Percy Reeve (born 21 December 1855; date of death not known) was an English composer and music critic. Reeve wrote several successful operettas, often as companion pieces to longer works, as well as music for other theatrical pieces and serious music during the last two decades of the 19th century. As a music critic, he wrote extensively for Punch, The Saturday Review and other publications.

==Life and career==
He was born in Harley Street, London, the son of a clergyman. He was educated at Eton and the London Academy of Music. In 1877 he was appointed to a civil service post in the Lord Chancellor's office, composing music in his spare time.

Reeve's operetta A Private Wire (1883) ran for more than nine months at the Savoy Theatre as a Curtain raiser to Iolanthe. The same year, he wrote Love & Music, a book of poetry. He later composed the music for "Ruddy George, or Robin Redbreast", at Toole's Theatre (1887; a burlesque of Gilbert and Sullivan's Ruddigore) to a libretto by H. G. F. Taylor. In 1888, Reeve wrote about his old school in "An Eton Half Holiday". His operetta The Crusader and the Craven (1890), with words by W. Allison, had a long run at the Globe Theatre (opening as an afterpiece to an operatic adaptation of The Black Rover) due to its "bright and taking music", despite a libretto described by a later critic as "almost heroically banal", with lines such as, "I am a fierce crusader, a terror to each foe, to infidel invader, I carry death and woe". He contributed to Cupid & Co. in 1894. Reeve also wrote music for burlesques at the Gaiety Theatre and incidental music for West End plays, as well as serious chamber works, and songs to texts by a wide range of authors, from Théophile Gautier to E. Nesbit to Henry Pottinger Stephens.

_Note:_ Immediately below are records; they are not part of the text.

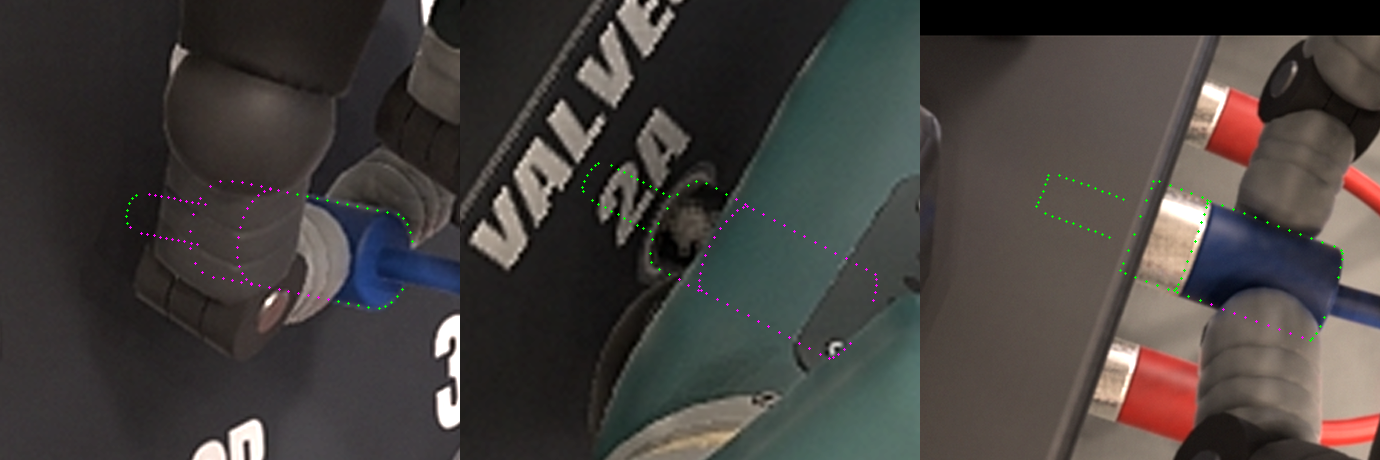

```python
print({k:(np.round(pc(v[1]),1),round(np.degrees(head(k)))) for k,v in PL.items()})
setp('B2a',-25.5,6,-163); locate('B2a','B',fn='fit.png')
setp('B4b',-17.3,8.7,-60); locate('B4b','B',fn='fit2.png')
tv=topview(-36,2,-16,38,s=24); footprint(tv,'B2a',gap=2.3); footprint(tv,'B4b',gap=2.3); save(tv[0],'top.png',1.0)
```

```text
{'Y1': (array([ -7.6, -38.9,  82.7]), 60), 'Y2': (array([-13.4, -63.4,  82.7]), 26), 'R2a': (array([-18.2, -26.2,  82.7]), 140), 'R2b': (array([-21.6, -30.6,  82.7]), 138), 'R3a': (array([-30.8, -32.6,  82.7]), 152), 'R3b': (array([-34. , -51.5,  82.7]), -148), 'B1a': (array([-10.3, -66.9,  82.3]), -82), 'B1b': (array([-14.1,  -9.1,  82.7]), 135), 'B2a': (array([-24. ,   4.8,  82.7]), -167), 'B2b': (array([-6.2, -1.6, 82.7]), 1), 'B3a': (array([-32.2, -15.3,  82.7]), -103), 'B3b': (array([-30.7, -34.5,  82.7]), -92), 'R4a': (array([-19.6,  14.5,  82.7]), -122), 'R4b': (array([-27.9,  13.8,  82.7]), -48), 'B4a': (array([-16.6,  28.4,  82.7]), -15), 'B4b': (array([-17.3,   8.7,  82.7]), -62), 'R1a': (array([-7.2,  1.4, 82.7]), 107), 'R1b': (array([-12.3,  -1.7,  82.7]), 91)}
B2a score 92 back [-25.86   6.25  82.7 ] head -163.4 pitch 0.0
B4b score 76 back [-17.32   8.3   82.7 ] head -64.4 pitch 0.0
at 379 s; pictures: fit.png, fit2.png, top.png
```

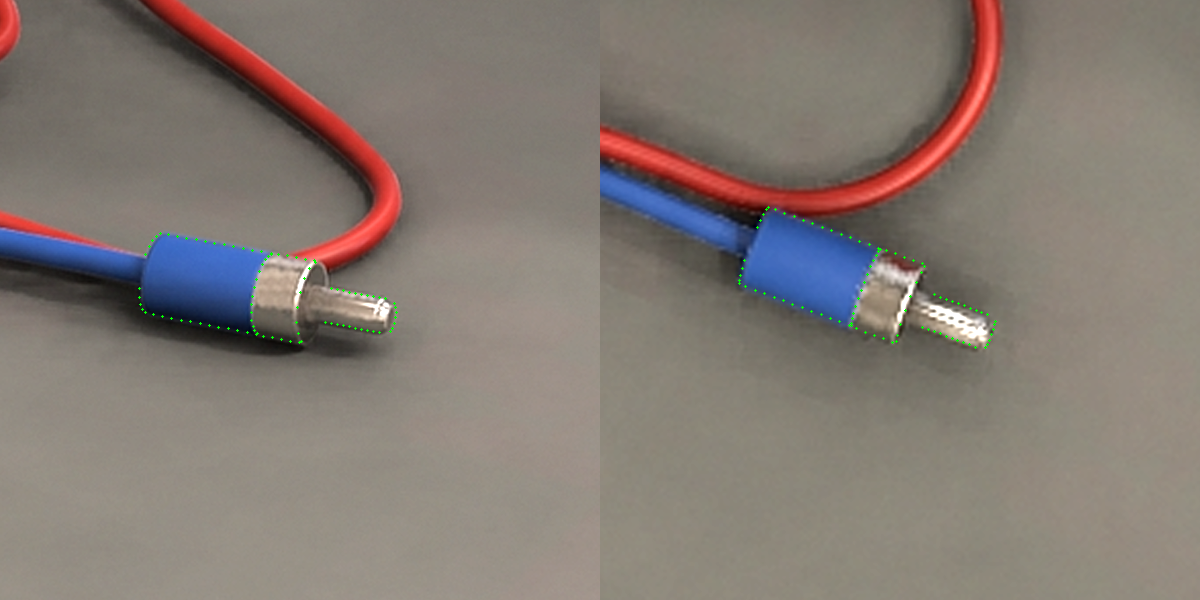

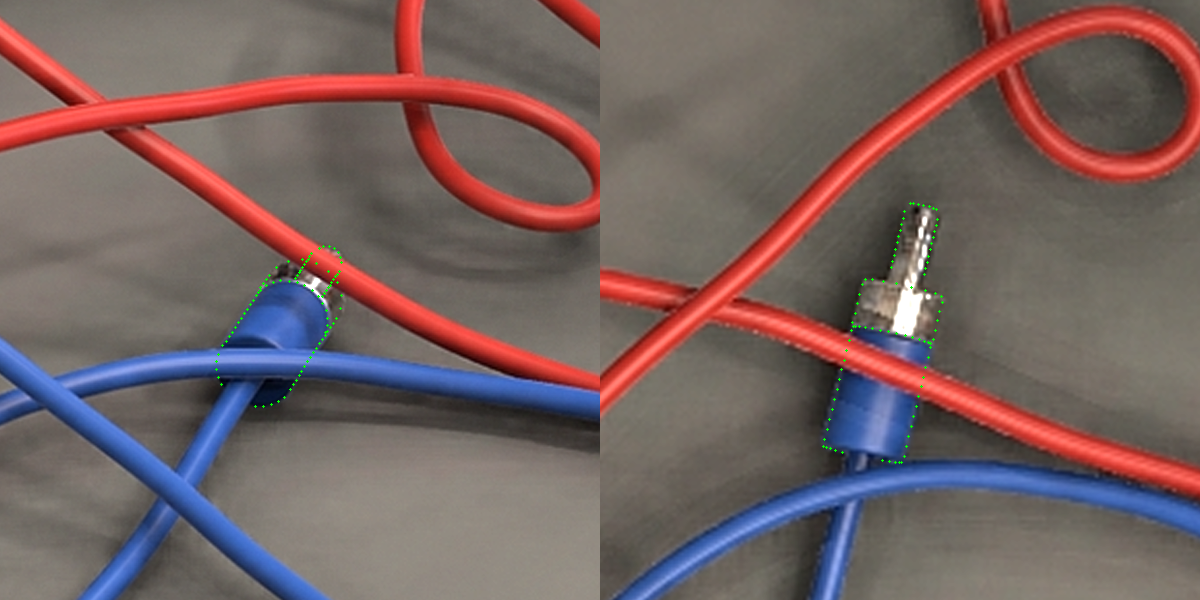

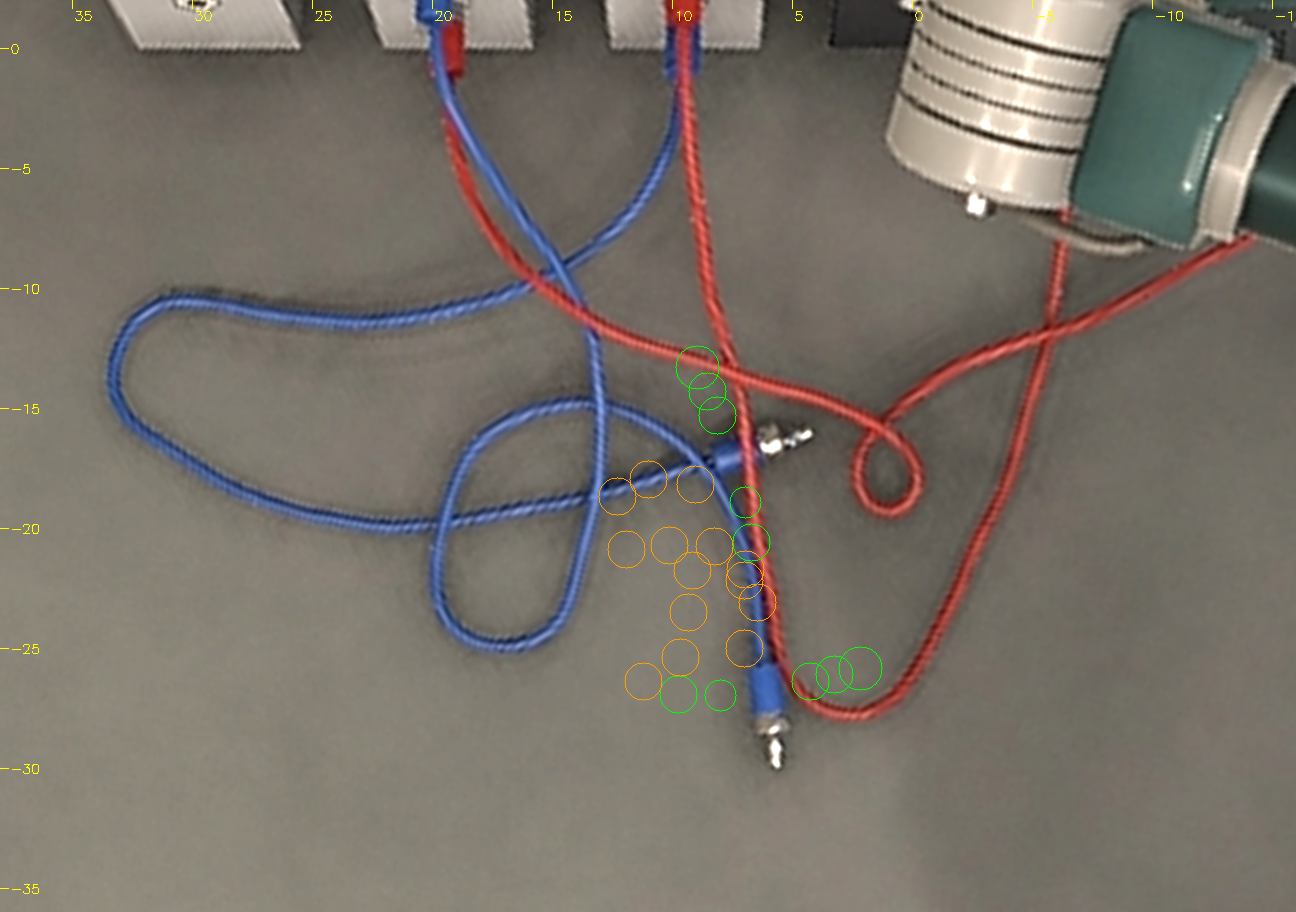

Reeve was also a prolific musical journalist, contributing to a wide range of publications including Punch, The Saturday Review and The Daily Telegraph. In 1896 he was appointed editor of The Lute, a music magazine. After Reeve's death, Lord Northcliffe recalled him in The Musical Times: "He was on my staff for a time, as musical critic; sensitive little man, with beautiful hands – irritable!"

As a fluent French speaker, he was responsible for the English translation used by F. C. Burnand, and the lyrics, for Edmond Audran's Miss Helyett (1890), staged successfully in London as Miss Decima in 1891.